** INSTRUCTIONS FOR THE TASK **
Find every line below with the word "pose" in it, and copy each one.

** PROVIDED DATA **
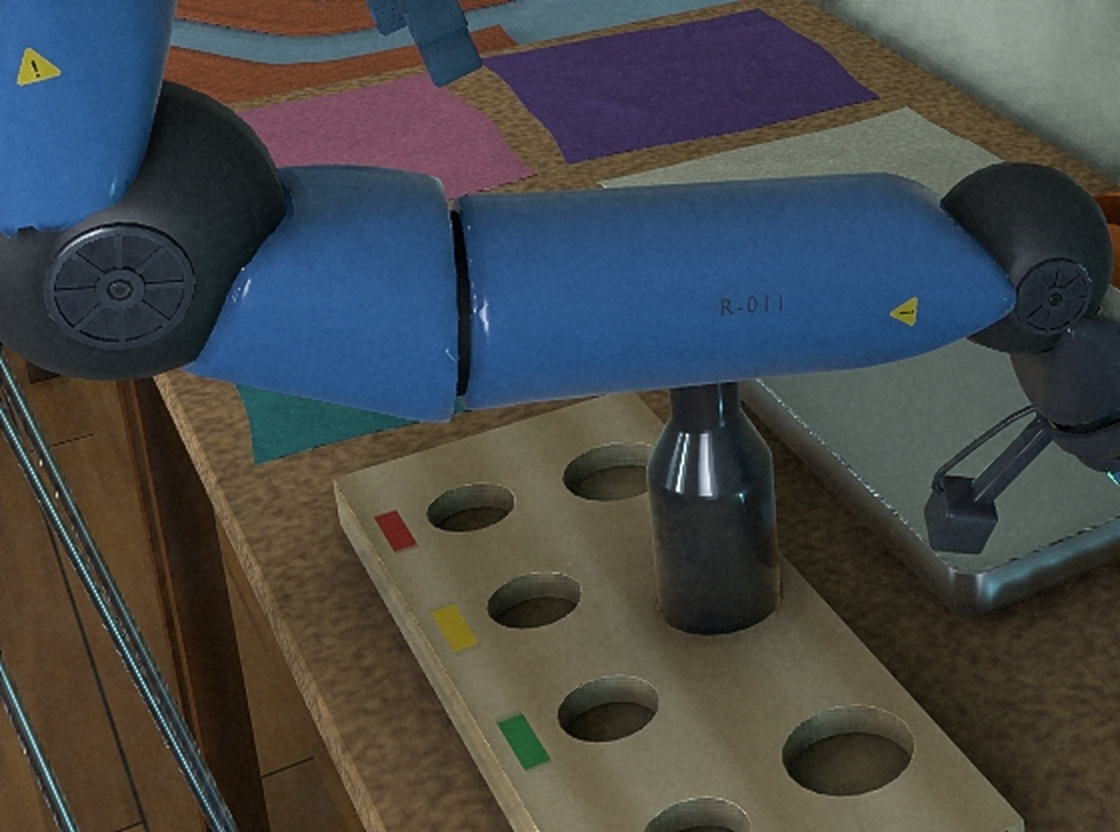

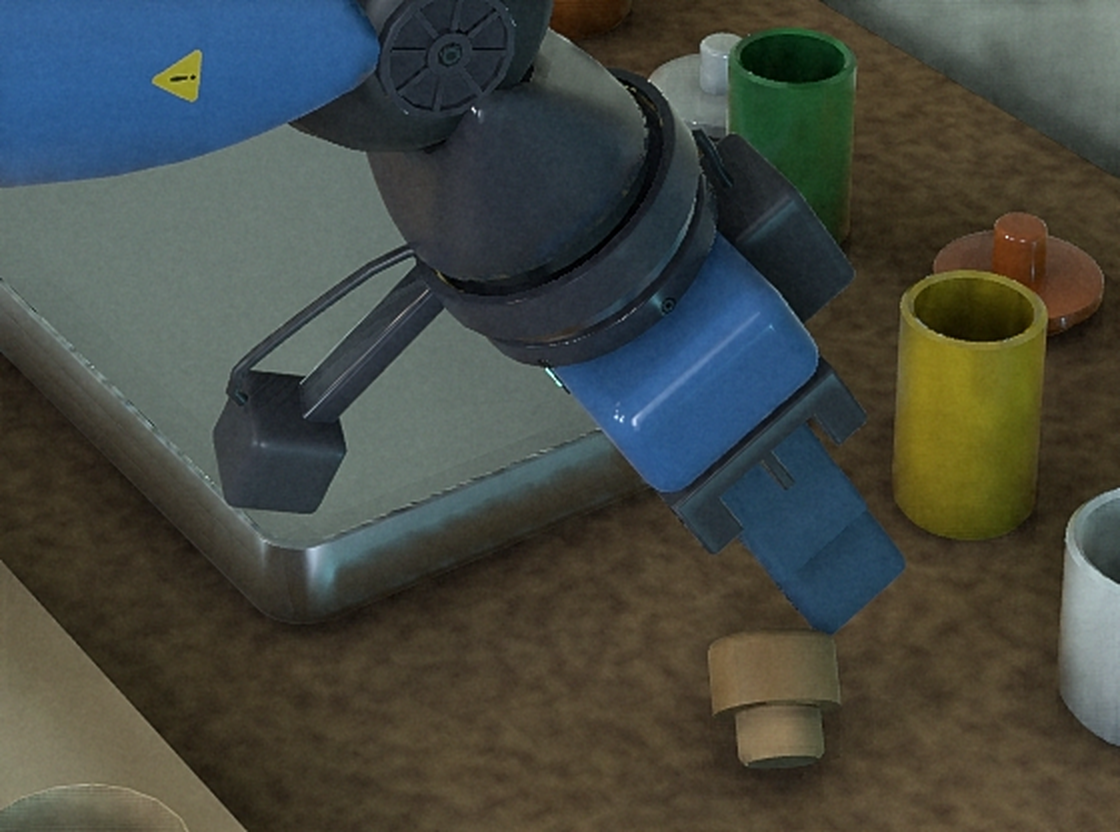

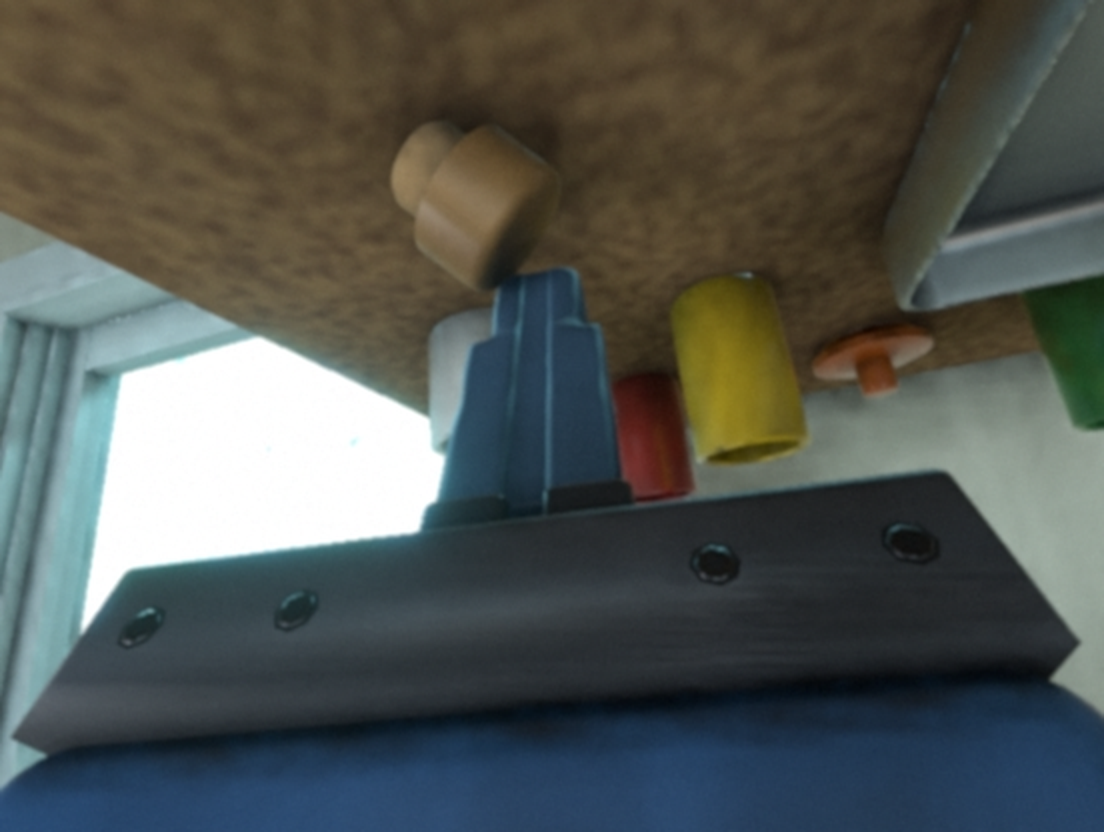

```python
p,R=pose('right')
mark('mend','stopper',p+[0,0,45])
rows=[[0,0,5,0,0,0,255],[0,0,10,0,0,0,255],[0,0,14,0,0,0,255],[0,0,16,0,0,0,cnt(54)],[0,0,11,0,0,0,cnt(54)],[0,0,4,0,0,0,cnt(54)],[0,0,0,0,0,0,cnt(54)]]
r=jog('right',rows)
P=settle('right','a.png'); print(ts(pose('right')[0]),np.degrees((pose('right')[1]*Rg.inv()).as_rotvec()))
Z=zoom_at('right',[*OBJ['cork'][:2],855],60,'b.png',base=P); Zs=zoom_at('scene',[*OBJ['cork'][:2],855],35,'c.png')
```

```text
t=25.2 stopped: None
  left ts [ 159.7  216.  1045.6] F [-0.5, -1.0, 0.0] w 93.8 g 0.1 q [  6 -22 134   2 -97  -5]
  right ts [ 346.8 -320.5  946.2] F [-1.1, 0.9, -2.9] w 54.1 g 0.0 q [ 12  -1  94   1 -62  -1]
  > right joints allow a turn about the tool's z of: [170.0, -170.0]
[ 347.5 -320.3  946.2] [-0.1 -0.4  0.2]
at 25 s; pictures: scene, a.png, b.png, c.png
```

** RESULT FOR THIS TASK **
p,R=pose('right')
P=settle('right','a.png'); print(ts(pose('right')[0]),np.degrees((pose('right')[1]*Rg.inv()).as_rotvec()))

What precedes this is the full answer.